The science of weather and climate.
I am interested in stratospheric dynamics and stratosphere-troposphere interaction. The large scale meridional overturning circulation known as the Brewer-Dobson Circulation (BDC) is regulating many observed variables, such as temperature, zonal wind, or trace gas distributions.
The upwelling branch cools the tropics diabatically, creating the tropical cold point, the coldest point in the lower stratosphere. This is where water vapor enters the stratosphere, and the resulting freeze drying is responsible for the extremely dry stratosphere. In the downwelling branch, the opposite is true, and descent warms the high latitudes and polar regions to temperatures above radiative equilibrium.
Tracer transport differs from streamlines defined by the meridional circulation, as mixing along constant potential temperature can be important. The most important tracers for my interest are ozone and water vapor. Both are transported by the circulation, but also influence the circulation by acting on the radiative equilibrium temperature (ozone absorbs incoming solar radiation, water vapor is a potent greenhouse gas). Thus, there is intrinsic nonlinearity between dynamics, trace gases, and radiation.
The BDC is mainly driven by planetary scale Rossby waves, which are generated in the troposphere. If the background wind is zonal and not too strong all the way from the surface into the stratosphere, these waves can propagate and finally break high in the stratosphere. The resulting Eliassen-Palm flux allows air parcels to cross surfaces of constant angular momentum, and propagate polewards. Stationary planetary waves of sufficient scale (wave-one and two) are generated by surface topography, and the Tibetan plateau and to somewhat lower degree the Rockies are the most important generators on Earth's surface. There is therefore a north-south asymmetry in wave drive, and in the BDC.
My focus is on the triangle radiation-tracers-dynamics, and I make uses of an idealized general circulation model to investigate sensitivities and cause-and-effect relationships in the stratosphere. An idealized model allows to concentrate on a few parameters, keeping everything else constant. The result is a basic understanding of leading-order processes, which are of importance in assessing the effects of the ozone hole and its recovery, and climate change.
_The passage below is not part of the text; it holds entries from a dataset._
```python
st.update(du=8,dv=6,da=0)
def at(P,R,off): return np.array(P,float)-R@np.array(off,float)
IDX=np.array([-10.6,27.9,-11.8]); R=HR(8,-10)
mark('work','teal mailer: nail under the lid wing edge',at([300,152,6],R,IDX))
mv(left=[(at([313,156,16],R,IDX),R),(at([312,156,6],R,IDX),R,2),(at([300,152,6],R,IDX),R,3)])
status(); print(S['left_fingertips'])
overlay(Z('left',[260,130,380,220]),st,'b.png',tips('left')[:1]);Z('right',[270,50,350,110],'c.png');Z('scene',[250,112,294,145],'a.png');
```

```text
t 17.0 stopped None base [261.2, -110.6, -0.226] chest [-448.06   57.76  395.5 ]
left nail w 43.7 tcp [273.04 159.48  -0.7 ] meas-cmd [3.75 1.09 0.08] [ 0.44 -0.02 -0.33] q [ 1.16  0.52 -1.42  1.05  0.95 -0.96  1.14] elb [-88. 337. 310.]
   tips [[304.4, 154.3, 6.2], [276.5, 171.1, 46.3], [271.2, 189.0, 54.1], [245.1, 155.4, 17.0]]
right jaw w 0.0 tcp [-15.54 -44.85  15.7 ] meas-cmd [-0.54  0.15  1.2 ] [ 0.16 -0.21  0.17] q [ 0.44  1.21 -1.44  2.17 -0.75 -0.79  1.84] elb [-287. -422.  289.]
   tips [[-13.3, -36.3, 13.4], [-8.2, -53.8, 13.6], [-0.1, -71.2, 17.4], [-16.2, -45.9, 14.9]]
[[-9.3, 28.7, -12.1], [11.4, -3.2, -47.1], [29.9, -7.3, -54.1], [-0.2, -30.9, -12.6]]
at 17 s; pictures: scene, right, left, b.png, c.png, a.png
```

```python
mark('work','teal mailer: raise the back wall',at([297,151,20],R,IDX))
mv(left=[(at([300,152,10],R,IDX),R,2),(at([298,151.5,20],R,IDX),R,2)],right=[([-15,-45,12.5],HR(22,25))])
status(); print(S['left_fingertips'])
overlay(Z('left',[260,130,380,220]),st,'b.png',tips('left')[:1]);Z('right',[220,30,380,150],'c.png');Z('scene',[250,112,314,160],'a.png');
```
Scientific work can be difficult to communicate. This is true for communication to a broader public, at it is increasingly the case even within a given scientific community. Specialization of science often results in scientists having difficulty following the work of fellow scientists that are not working in the exact same field.
Reason enough for me (besides the fact that I enjoy it) to produce simplified schematics and animations to explain the science at hand in easy-to-understand visual language. With time, I have developed a certain skill to creating 3D animations, simplified models, and scientific data representation, and included such objects in my presentations.
I see this as part of my work, as it is my belief that scientists who are being paid with public funds have a certain obligation to inform the public and decision takers about the outcome of their research. Now, there are many who are much more skilled at producing scientific data than representing it (and do not enjoy that part of our work), and it is probably best not to force those scientists to spend time on visualization.
But I do enjoy it, and so I took part in Princeton University's Art of Science competition, and won the best picture award in 2013, and was in the official 2014 video selection. I am also giving workshops on scientific visualization, and started programming software to make visualization achievable for other scientists, and made it freely available on GitHub or the publications section.
For my PhD was looking at climate change from a different point of view, namely the side of the quest for technological solutions. Doing computational plasma physics, my work was part of the research in thermonuclear fusion devices, such as tokamaks and stellarators. I wrote a particle-in-cell Monte Carlo code, and coupled it to a electromagnetic wave propagation and a magnetohydrodynamic equilibrium code. With this, I was among the first to be able to perform self-consistent ion cyclotron heating simulations in fully three-dimensional plasma devices. The results could directly be applied to stability experiments and the proposition of a tool for increasing fusion performance.